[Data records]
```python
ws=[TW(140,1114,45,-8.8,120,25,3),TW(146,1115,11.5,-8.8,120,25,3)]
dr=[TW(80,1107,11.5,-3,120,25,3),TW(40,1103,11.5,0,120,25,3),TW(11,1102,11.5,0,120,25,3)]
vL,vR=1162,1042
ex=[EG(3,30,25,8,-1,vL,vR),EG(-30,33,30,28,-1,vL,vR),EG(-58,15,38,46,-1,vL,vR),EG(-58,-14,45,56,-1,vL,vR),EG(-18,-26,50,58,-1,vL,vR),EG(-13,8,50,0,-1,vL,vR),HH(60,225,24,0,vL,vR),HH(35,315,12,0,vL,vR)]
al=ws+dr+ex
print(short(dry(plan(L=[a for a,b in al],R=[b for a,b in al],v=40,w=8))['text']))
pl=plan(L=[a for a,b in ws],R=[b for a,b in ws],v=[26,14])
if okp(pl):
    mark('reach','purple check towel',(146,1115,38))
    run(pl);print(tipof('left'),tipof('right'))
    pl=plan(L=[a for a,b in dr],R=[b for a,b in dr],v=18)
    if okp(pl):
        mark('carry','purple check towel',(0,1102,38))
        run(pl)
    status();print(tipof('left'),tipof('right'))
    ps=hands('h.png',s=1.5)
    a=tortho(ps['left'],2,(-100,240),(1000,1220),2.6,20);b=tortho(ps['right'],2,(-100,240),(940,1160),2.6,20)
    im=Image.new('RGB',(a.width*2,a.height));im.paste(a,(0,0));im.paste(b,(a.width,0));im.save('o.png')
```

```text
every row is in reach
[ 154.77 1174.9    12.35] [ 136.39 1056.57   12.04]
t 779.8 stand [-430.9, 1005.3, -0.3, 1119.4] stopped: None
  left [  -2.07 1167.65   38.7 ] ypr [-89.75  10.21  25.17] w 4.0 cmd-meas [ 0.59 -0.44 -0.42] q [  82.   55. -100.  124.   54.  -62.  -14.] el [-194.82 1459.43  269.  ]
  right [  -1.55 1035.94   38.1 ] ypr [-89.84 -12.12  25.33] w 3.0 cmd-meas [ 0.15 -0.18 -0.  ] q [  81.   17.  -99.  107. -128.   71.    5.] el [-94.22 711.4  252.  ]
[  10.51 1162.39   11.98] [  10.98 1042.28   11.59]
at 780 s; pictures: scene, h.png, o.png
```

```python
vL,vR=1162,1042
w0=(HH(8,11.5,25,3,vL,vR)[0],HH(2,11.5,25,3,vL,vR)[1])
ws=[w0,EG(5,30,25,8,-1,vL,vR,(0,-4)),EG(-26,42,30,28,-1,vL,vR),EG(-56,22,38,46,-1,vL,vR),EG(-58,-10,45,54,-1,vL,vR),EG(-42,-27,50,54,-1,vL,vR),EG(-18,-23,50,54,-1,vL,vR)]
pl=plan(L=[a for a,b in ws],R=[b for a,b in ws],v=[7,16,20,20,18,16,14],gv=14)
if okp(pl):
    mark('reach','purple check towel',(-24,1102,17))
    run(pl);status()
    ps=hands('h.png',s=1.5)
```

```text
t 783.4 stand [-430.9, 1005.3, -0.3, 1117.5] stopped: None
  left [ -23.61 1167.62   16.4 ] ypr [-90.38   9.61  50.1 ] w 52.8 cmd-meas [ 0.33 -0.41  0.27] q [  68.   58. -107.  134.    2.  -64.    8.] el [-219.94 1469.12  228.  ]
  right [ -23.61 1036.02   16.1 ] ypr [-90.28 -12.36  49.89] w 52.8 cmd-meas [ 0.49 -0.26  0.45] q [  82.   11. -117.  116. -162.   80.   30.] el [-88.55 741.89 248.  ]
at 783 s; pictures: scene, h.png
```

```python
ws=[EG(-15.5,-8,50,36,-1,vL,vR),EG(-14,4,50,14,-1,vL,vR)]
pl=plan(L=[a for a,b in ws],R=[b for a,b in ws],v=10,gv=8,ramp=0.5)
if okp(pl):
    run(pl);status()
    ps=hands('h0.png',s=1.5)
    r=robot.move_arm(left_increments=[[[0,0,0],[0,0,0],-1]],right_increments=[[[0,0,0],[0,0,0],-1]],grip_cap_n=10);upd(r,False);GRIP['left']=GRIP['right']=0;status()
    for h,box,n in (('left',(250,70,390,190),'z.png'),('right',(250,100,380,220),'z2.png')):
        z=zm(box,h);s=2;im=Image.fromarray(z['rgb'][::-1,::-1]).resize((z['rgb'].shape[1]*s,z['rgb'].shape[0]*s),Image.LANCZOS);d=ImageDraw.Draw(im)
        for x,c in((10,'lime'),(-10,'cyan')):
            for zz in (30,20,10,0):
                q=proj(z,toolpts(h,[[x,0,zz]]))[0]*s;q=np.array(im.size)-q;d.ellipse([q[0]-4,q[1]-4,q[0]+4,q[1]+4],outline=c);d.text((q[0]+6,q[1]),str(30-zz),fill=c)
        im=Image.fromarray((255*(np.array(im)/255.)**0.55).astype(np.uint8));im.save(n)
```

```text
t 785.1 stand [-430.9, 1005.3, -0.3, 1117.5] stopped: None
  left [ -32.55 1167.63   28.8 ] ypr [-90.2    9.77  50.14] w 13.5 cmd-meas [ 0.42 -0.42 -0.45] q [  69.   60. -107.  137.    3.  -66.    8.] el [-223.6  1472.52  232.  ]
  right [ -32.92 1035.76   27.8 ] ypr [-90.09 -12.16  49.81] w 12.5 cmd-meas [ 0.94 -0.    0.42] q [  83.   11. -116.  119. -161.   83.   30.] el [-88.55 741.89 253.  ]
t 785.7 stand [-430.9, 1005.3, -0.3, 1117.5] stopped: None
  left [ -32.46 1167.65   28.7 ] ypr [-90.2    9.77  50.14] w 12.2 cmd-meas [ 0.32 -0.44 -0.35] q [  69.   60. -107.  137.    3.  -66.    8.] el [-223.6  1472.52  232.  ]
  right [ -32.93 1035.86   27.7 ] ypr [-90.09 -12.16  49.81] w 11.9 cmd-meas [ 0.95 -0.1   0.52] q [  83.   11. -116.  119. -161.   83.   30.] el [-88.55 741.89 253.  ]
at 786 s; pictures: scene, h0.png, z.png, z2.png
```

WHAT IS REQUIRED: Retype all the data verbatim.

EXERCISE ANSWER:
```python
ws=[TW(140,1114,45,-8.8,120,25,3),TW(146,1115,11.5,-8.8,120,25,3)]
dr=[TW(80,1107,11.5,-3,120,25,3),TW(40,1103,11.5,0,120,25,3),TW(11,1102,11.5,0,120,25,3)]
vL,vR=1162,1042
ex=[EG(3,30,25,8,-1,vL,vR),EG(-30,33,30,28,-1,vL,vR),EG(-58,15,38,46,-1,vL,vR),EG(-58,-14,45,56,-1,vL,vR),EG(-18,-26,50,58,-1,vL,vR),EG(-13,8,50,0,-1,vL,vR),HH(60,225,24,0,vL,vR),HH(35,315,12,0,vL,vR)]
al=ws+dr+ex
print(short(dry(plan(L=[a for a,b in al],R=[b for a,b in al],v=40,w=8))['text']))
pl=plan(L=[a for a,b in ws],R=[b for a,b in ws],v=[26,14])
if okp(pl):
    mark('reach','purple check towel',(146,1115,38))
    run(pl);print(tipof('left'),tipof('right'))
    pl=plan(L=[a for a,b in dr],R=[b for a,b in dr],v=18)
    if okp(pl):
        mark('carry','purple check towel',(0,1102,38))
        run(pl)
    status();print(tipof('left'),tipof('right'))
    ps=hands('h.png',s=1.5)
    a=tortho(ps['left'],2,(-100,240),(1000,1220),2.6,20);b=tortho(ps['right'],2,(-100,240),(940,1160),2.6,20)
    im=Image.new('RGB',(a.width*2,a.height));im.paste(a,(0,0));im.paste(b,(a.width,0));im.save('o.png')
```

```text
every row is in reach
[ 154.77 1174.9    12.35] [ 136.39 1056.57   12.04]
t 779.8 stand [-430.9, 1005.3, -0.3, 1119.4] stopped: None
  left [  -2.07 1167.65   38.7 ] ypr [-89.75  10.21  25.17] w 4.0 cmd-meas [ 0.59 -0.44 -0.42] q [  82.   55. -100.  124.   54.  -62.  -14.] el [-194.82 1459.43  269.  ]
  right [  -1.55 1035.94   38.1 ] ypr [-89.84 -12.12  25.33] w 3.0 cmd-meas [ 0.15 -0.18 -0.  ] q [  81.   17.  -99.  107. -128.   71.    5.] el [-94.22 711.4  252.  ]
[  10.51 1162.39   11.98] [  10.98 1042.28   11.59]
at 780 s; pictures: scene, h.png, o.png
```

```python
vL,vR=1162,1042
w0=(HH(8,11.5,25,3,vL,vR)[0],HH(2,11.5,25,3,vL,vR)[1])
ws=[w0,EG(5,30,25,8,-1,vL,vR,(0,-4)),EG(-26,42,30,28,-1,vL,vR),EG(-56,22,38,46,-1,vL,vR),EG(-58,-10,45,54,-1,vL,vR),EG(-42,-27,50,54,-1,vL,vR),EG(-18,-23,50,54,-1,vL,vR)]
pl=plan(L=[a for a,b in ws],R=[b for a,b in ws],v=[7,16,20,20,18,16,14],gv=14)
if okp(pl):
    mark('reach','purple check towel',(-24,1102,17))
    run(pl);status()
    ps=hands('h.png',s=1.5)
```

```text
t 783.4 stand [-430.9, 1005.3, -0.3, 1117.5] stopped: None
  left [ -23.61 1167.62   16.4 ] ypr [-90.38   9.61  50.1 ] w 52.8 cmd-meas [ 0.33 -0.41  0.27] q [  68.   58. -107.  134.    2.  -64.    8.] el [-219.94 1469.12  228.  ]
  right [ -23.61 1036.02   16.1 ] ypr [-90.28 -12.36  49.89] w 52.8 cmd-meas [ 0.49 -0.26  0.45] q [  82.   11. -117.  116. -162.   80.   30.] el [-88.55 741.89 248.  ]
at 783 s; pictures: scene, h.png
```

```python
ws=[EG(-15.5,-8,50,36,-1,vL,vR),EG(-14,4,50,14,-1,vL,vR)]
pl=plan(L=[a for a,b in ws],R=[b for a,b in ws],v=10,gv=8,ramp=0.5)
if okp(pl):
    run(pl);status()
    ps=hands('h0.png',s=1.5)
    r=robot.move_arm(left_increments=[[[0,0,0],[0,0,0],-1]],right_increments=[[[0,0,0],[0,0,0],-1]],grip_cap_n=10);upd(r,False);GRIP['left']=GRIP['right']=0;status()
    for h,box,n in (('left',(250,70,390,190),'z.png'),('right',(250,100,380,220),'z2.png')):
        z=zm(box,h);s=2;im=Image.fromarray(z['rgb'][::-1,::-1]).resize((z['rgb'].shape[1]*s,z['rgb'].shape[0]*s),Image.LANCZOS);d=ImageDraw.Draw(im)
        for x,c in((10,'lime'),(-10,'cyan')):
            for zz in (30,20,10,0):
                q=proj(z,toolpts(h,[[x,0,zz]]))[0]*s;q=np.array(im.size)-q;d.ellipse([q[0]-4,q[1]-4,q[0]+4,q[1]+4],outline=c);d.text((q[0]+6,q[1]),str(30-zz),fill=c)
        im=Image.fromarray((255*(np.array(im)/255.)**0.55).astype(np.uint8));im.save(n)
```

```text
t 785.1 stand [-430.9, 1005.3, -0.3, 1117.5] stopped: None
  left [ -32.55 1167.63   28.8 ] ypr [-90.2    9.77  50.14] w 13.5 cmd-meas [ 0.42 -0.42 -0.45] q [  69.   60. -107.  137.    3.  -66.    8.] el [-223.6  1472.52  232.  ]
  right [ -32.92 1035.76   27.8 ] ypr [-90.09 -12.16  49.81] w 12.5 cmd-meas [ 0.94 -0.    0.42] q [  83.   11. -116.  119. -161.   83.   30.] el [-88.55 741.89 253.  ]
t 785.7 stand [-430.9, 1005.3, -0.3, 1117.5] stopped: None
  left [ -32.46 1167.65   28.7 ] ypr [-90.2    9.77  50.14] w 12.2 cmd-meas [ 0.32 -0.44 -0.35] q [  69.   60. -107.  137.    3.  -66.    8.] el [-223.6  1472.52  232.  ]
  right [ -32.93 1035.86   27.7 ] ypr [-90.09 -12.16  49.81] w 11.9 cmd-meas [ 0.95 -0.1   0.52] q [  83.   11. -116.  119. -161.   83.   30.] el [-88.55 741.89 253.  ]
at 786 s; pictures: scene, h0.png, z.png, z2.png
```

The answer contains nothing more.